Rori Lowe

Personal information
- Born: 1 September 2001 (age 24) Bronx, New York

Sport
- Sport: Athletics
- Event: Sprint

Medal record
Representing Honduras
Women's athletics
Central American Championships
| Silver medal – second place | 2025 Managua | 100 m |

= Rori Lowe =

Honduran sprinter

Rori Lowe (born 1 September 2001) is a Honduran sprinter. She is the Honduran national record holder over 60 meters, 100 meters, 200 meters and the 4x100 meter relay. The 100 meter record was achieved while representing the country at the 2025 World Athletics Championships hosted in Tokyo, Japan.

==Biography==
Lowe was educated in the United States and attended Christopher Columbus High School in the Bronx, New York City. She later competed for the University at Albany in 2019, and for Florida A&M University in 2024; recording personal best times of 11.42 seconds in the 100 meters and 23.70 seconds in the 200 meters.

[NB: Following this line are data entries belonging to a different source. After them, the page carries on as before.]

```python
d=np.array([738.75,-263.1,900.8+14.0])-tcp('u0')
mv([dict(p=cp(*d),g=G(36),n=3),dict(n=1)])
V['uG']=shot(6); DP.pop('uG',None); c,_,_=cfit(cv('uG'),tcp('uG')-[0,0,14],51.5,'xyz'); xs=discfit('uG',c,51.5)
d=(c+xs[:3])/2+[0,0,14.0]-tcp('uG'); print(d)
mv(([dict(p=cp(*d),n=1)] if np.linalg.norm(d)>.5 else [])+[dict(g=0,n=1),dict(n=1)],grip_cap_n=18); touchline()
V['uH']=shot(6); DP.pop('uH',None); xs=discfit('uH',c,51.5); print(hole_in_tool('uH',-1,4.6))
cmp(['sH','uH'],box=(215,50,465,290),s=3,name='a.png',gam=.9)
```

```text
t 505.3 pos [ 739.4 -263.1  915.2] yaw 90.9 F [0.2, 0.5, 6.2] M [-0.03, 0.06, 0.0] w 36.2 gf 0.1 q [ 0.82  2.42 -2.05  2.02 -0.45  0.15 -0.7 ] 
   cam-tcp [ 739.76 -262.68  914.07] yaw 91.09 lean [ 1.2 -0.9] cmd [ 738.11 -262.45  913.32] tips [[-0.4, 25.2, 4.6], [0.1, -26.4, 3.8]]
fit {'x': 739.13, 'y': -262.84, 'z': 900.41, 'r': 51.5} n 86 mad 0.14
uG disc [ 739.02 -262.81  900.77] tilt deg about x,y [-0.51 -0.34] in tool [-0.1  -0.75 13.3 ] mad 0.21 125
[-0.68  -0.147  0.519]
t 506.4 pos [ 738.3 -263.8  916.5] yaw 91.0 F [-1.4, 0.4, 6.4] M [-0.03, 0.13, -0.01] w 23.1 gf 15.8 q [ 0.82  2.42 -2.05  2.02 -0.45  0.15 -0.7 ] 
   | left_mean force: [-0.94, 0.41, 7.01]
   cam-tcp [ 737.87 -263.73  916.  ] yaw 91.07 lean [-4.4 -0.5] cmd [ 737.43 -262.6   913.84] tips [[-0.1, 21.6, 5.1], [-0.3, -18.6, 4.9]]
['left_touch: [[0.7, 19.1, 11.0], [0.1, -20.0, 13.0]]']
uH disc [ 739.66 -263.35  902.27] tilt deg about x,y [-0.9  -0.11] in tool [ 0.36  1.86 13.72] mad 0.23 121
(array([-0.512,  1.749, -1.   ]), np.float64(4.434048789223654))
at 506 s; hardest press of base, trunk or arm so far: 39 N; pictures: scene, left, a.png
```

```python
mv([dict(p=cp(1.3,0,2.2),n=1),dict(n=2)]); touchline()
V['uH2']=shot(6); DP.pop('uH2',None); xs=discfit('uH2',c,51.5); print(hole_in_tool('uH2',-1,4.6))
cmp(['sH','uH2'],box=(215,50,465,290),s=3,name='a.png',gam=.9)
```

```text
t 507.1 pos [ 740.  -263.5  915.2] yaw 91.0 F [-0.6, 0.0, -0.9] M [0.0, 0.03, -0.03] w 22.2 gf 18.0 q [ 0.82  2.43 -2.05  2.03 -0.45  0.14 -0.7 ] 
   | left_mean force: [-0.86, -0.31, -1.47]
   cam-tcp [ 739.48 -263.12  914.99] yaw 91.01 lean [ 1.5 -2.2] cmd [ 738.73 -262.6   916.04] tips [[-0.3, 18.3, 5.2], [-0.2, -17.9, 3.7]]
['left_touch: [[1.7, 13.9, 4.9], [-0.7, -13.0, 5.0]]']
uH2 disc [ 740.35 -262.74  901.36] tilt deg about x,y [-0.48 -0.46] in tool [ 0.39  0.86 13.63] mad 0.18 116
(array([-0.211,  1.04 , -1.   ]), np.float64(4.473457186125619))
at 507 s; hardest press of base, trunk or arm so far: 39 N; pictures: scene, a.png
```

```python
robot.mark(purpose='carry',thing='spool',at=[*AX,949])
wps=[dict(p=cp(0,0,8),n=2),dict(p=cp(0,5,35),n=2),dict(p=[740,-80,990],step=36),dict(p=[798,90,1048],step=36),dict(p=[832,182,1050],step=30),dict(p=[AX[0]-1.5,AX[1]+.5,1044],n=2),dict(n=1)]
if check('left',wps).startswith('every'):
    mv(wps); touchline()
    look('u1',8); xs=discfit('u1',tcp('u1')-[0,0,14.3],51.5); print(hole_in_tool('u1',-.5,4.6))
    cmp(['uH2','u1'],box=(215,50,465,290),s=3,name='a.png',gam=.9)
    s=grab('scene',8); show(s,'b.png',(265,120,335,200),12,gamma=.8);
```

In April 2025, Lowe ran underneath the Honduran national record for the 100 meters and 200 meters, running 11.78 seconds and 24.42 seconds, respectively. Lowe ran 11.43 seconds for the 100 metres on the 24 May 2025 at a meeting in Clermont in the United States, but the time was not ratified by World Athletics. From 31 July 2025, Lowe officially became eligible to represent Honduras in national representative competitions, having previously competed under the flag of the United States.

In August 2025, she won the silver medal in the 100 metres at the 2025 Central American Championships in Athletics in Nicuragua, running 11.70 seconds. She was also part of the Honduran women's 4 x 100 metres relay team alongside Kendi Rosales, Dariana Flores and Stephanie Hernandez, which set a new national record of 48.25 seconds at the Championships.

In September 2025, she competed for Honduras in the 100 metres at the 2025 World Championships in Tokyo, Japan, running a new Honduran national record time of 11.93 seconds.